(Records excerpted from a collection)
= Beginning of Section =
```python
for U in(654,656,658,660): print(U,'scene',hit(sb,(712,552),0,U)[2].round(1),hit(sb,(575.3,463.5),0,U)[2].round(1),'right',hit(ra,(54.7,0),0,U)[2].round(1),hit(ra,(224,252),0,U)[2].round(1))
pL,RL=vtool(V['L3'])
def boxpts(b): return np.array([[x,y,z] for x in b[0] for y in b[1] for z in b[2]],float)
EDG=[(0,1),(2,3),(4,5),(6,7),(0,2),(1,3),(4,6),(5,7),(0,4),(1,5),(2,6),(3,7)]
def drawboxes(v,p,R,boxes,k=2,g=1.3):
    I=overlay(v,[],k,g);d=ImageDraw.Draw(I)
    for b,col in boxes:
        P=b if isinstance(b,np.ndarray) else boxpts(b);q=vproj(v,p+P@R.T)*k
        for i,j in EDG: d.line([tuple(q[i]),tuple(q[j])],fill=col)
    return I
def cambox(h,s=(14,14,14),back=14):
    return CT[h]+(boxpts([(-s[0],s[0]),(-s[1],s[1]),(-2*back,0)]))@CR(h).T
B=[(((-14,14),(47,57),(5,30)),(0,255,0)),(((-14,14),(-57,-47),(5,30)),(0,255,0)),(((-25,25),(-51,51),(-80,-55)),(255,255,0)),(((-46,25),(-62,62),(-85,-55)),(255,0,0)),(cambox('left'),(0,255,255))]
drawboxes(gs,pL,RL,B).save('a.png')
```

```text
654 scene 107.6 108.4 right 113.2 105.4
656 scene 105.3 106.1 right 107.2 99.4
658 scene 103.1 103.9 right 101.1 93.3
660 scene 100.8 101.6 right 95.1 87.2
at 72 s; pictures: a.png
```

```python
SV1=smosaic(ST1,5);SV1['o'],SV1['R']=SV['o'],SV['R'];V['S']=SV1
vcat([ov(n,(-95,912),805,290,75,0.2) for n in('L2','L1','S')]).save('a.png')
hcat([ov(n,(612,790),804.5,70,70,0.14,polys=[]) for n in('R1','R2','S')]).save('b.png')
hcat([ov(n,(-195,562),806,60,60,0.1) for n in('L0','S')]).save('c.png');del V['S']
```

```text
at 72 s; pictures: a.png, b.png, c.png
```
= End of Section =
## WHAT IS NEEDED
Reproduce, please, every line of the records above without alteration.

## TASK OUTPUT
```python
for U in(654,656,658,660): print(U,'scene',hit(sb,(712,552),0,U)[2].round(1),hit(sb,(575.3,463.5),0,U)[2].round(1),'right',hit(ra,(54.7,0),0,U)[2].round(1),hit(ra,(224,252),0,U)[2].round(1))
pL,RL=vtool(V['L3'])
def boxpts(b): return np.array([[x,y,z] for x in b[0] for y in b[1] for z in b[2]],float)
EDG=[(0,1),(2,3),(4,5),(6,7),(0,2),(1,3),(4,6),(5,7),(0,4),(1,5),(2,6),(3,7)]
def drawboxes(v,p,R,boxes,k=2,g=1.3):
    I=overlay(v,[],k,g);d=ImageDraw.Draw(I)
    for b,col in boxes:
        P=b if isinstance(b,np.ndarray) else boxpts(b);q=vproj(v,p+P@R.T)*k
        for i,j in EDG: d.line([tuple(q[i]),tuple(q[j])],fill=col)
    return I
def cambox(h,s=(14,14,14),back=14):
    return CT[h]+(boxpts([(-s[0],s[0]),(-s[1],s[1]),(-2*back,0)]))@CR(h).T
B=[(((-14,14),(47,57),(5,30)),(0,255,0)),(((-14,14),(-57,-47),(5,30)),(0,255,0)),(((-25,25),(-51,51),(-80,-55)),(255,255,0)),(((-46,25),(-62,62),(-85,-55)),(255,0,0)),(cambox('left'),(0,255,255))]
drawboxes(gs,pL,RL,B).save('a.png')
```

```text
654 scene 107.6 108.4 right 113.2 105.4
656 scene 105.3 106.1 right 107.2 99.4
658 scene 103.1 103.9 right 101.1 93.3
660 scene 100.8 101.6 right 95.1 87.2
at 72 s; pictures: a.png
```

```python
SV1=smosaic(ST1,5);SV1['o'],SV1['R']=SV['o'],SV['R'];V['S']=SV1
vcat([ov(n,(-95,912),805,290,75,0.2) for n in('L2','L1','S')]).save('a.png')
hcat([ov(n,(612,790),804.5,70,70,0.14,polys=[]) for n in('R1','R2','S')]).save('b.png')
hcat([ov(n,(-195,562),806,60,60,0.1) for n in('L0','S')]).save('c.png');del V['S']
```

```text
at 72 s; pictures: a.png, b.png, c.png
```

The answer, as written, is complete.